No necesariamente. El DRAE define velorio como 'velatorio, especialmente para velar a un niño difunto', pero especialmente no significa exclusivamente. Entre nosotros, los dos sustantivos se usan de manera indistinta. Hay, sí, en el interior y en otros países de América del Sur, una ceremonia tradicional llamada velorio del angelito, con rezos y cantos, que se realiza cuando muere un niño pequeño. Antiguamente se bailaba porque se entendía que la muerte de un niño no debía llorarse, ya que, por su inocencia, su alma volaba directamente al cielo.

Con tilde

Escribe María Enriqueta Roland: «De atrevida, escribí un cuento corto para un concurso y ha sido elegido para ser publicado. Al enviarlo, el final decía: "¡Siéntense, la cena ha llegado!". Elevé mi consulta sobre si debía ser acentuada la orden o no. Dijeron que estaba bien con acento. Sigo dudando. ¿Usted qué opina?».

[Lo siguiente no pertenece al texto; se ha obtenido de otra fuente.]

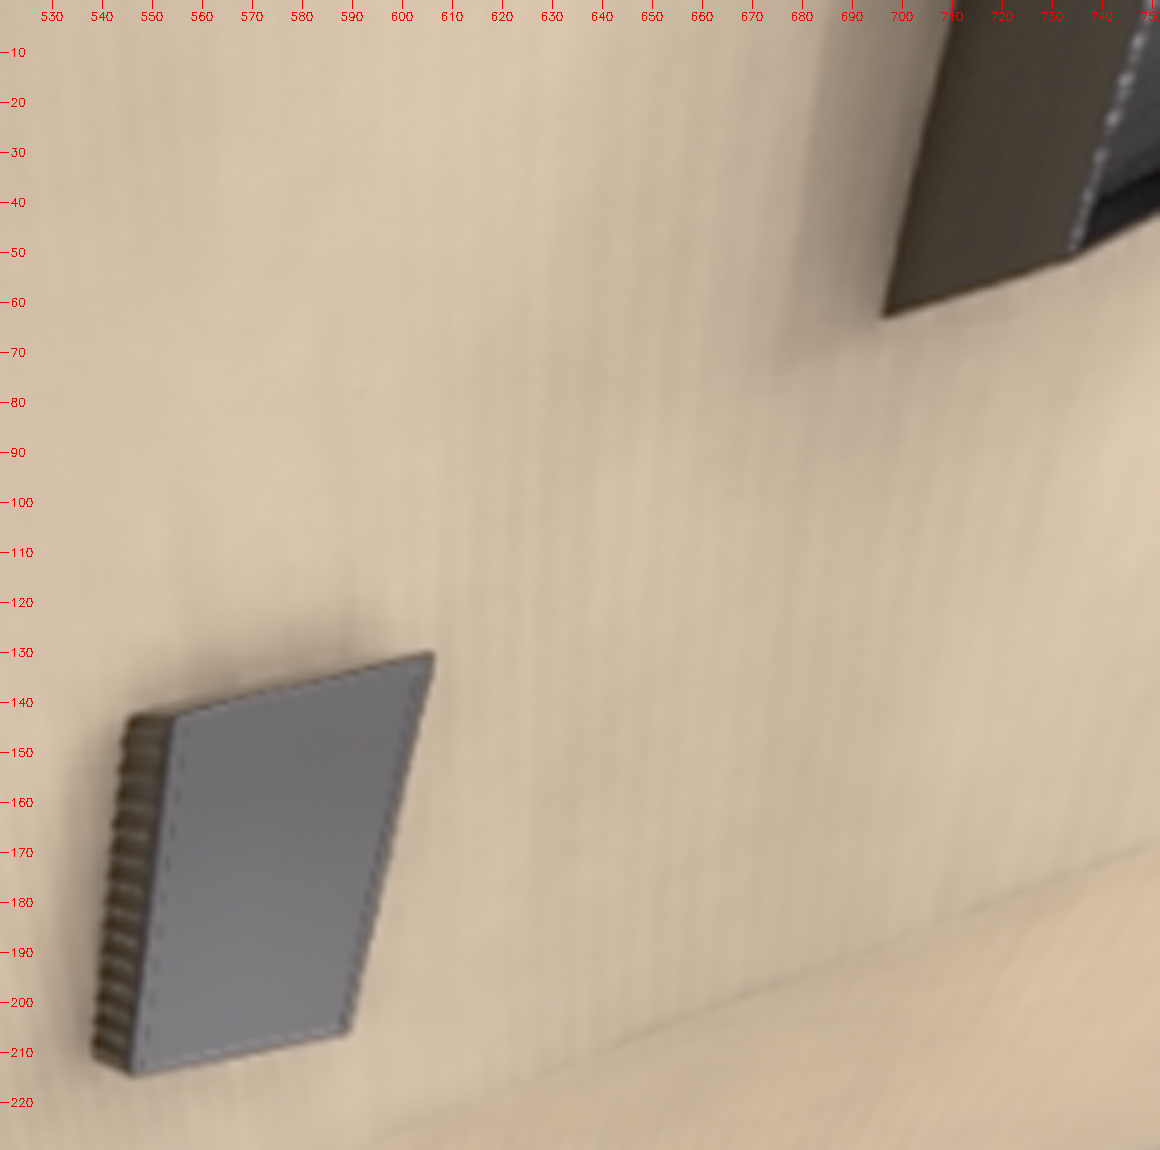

La respuesta que dieron es correcta. El verbo sienten no lleva tilde porque es palabra grave terminada en n, pero al añadirle el pronombre enclítico, queda formada una palabra esdrújula que, como todas las esdrújulas, debe escribirse con tilde. Cuando se agregan pronombres enclíticos, debe considerarse la palabra que queda formada y aplicar las reglas generales de tildación. Así, puede ocurrir que haya que ponerle tilde a un verbo sin tilde o quitársela al que, sin el pronombre enclítico, la lleva.

Un Nobel para Vargas Llosa

«En una nota a propósito de la muerte de Corín Tellado, publicada el sábado 11 en la edición digital, el autor se refiere a Mario Vargas Llosa como «el Nobel de Literatura». Por un momento imaginé que la Academia Sueca había adelantado la entrega del premio para el año 2009 y que, encontrándome de vacaciones aislado de las noticias, me había perdido la novedad. Supongo que el error será corregido», escribe Ezequiel Rodríguez Reimundes.

Es que a veces se habla tanto de la posibilidad de que ocurra una cosa, que uno termina convencido de que realmente ha ocurrido.